Note: If the directory gets locked, you can unlock it by running:
sc-preprocess run --config-file <your_config.yaml> --cores 1 --snakemake-args --unlock
The argument we will be passing straight to snakemake will be --profile. The provides snakemake with a path to a configurgation file that contains parameters fro runnign the is workflow on an HPC or cloud computing environment. Run snakemake -h to read more detail.

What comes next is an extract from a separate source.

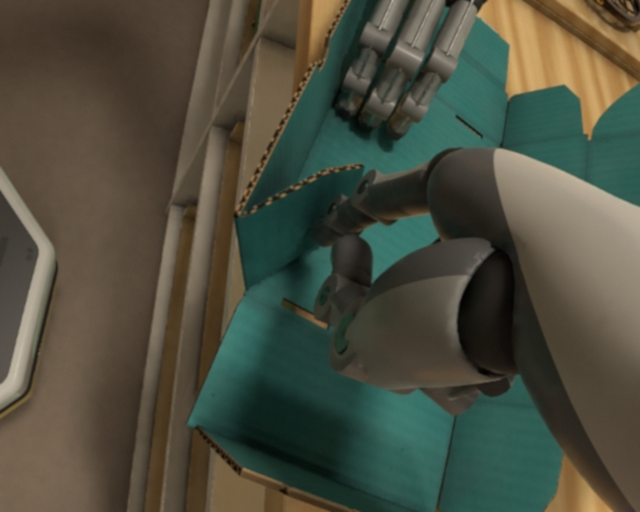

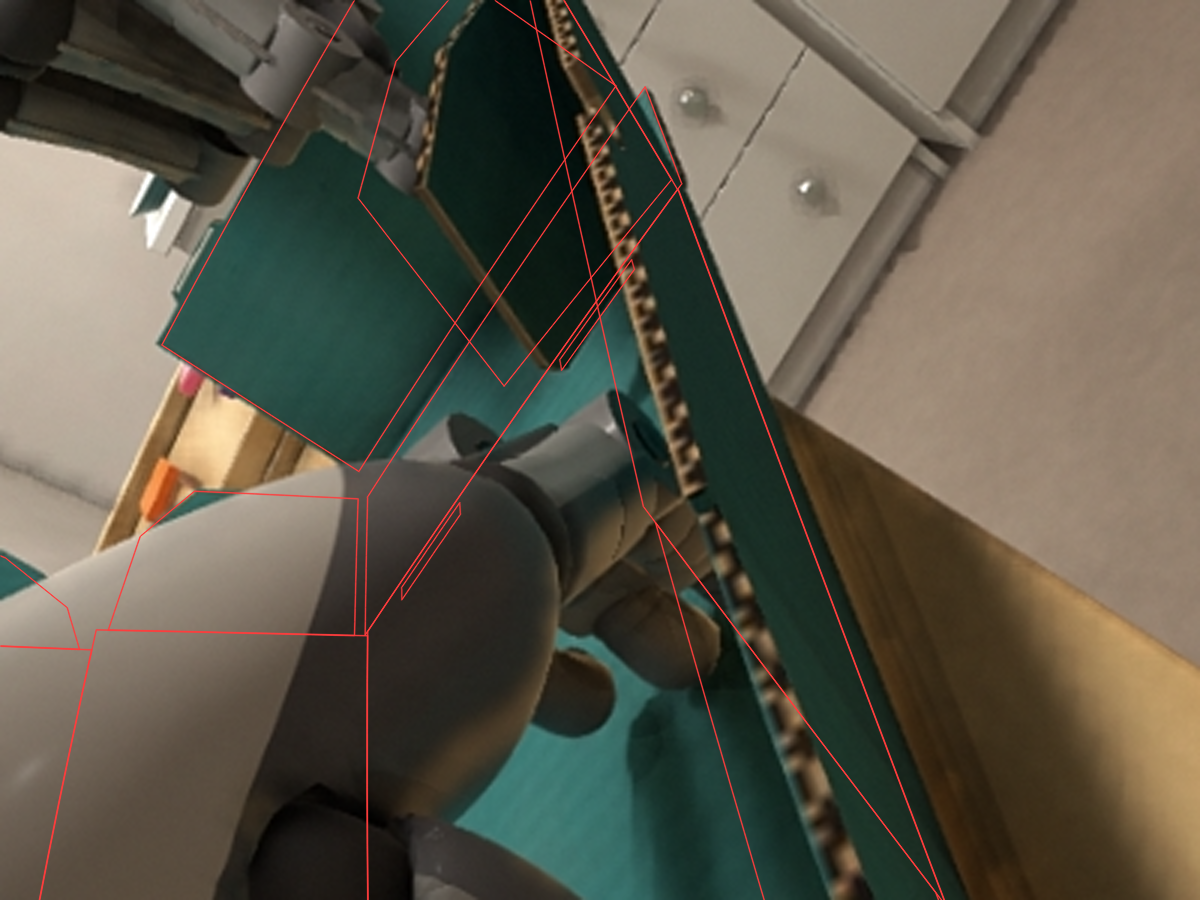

The command sc-preprocess generate-test-data you ran above already produced a boiler plate config yaml file filled out for SLURM here:
$ cat tests/00_TEST_DATA_GEX/HPC_profiles/config.yaml
executor: slurm
jobs: 10
default-resources:
- slurm_account=YOUR_ACCOUNT
- slurm_partition=YOUR_PARTITION
- runtime=720
retries: 2
latency-wait: 60
printshellcmds: true
keep-going: true
rerun-incomplete: true
You read about HPC executor functionality here. Fill out this config with HPC/cloud computing info that works for you! We made autogenerated an example for Slurm.
What is the difference between --cores and --jobs? The --cores command assigns the number of CPUs per jobs while the --jobs argument controls how many parallel jobs can be run at the same time.
sc-preprocess run --config-file tests/00_TEST_DATA_GEX/test_config_gex.yaml --cores 1 --snakemake-args --unlock
# HPC execution - `--cores all` tell snakemake to use the `threads` assigned to each rule.
sc-preprocess run --config-file tests/00_TEST_DATA_GEX/test_config_gex.yaml \
--cores all \
--snakemake-args --profile tests/00_TEST_DATA_GEX/HPC_profiles
For common questions about re-running steps, .done file tracking, and cluster-mode lock files, see the FAQ.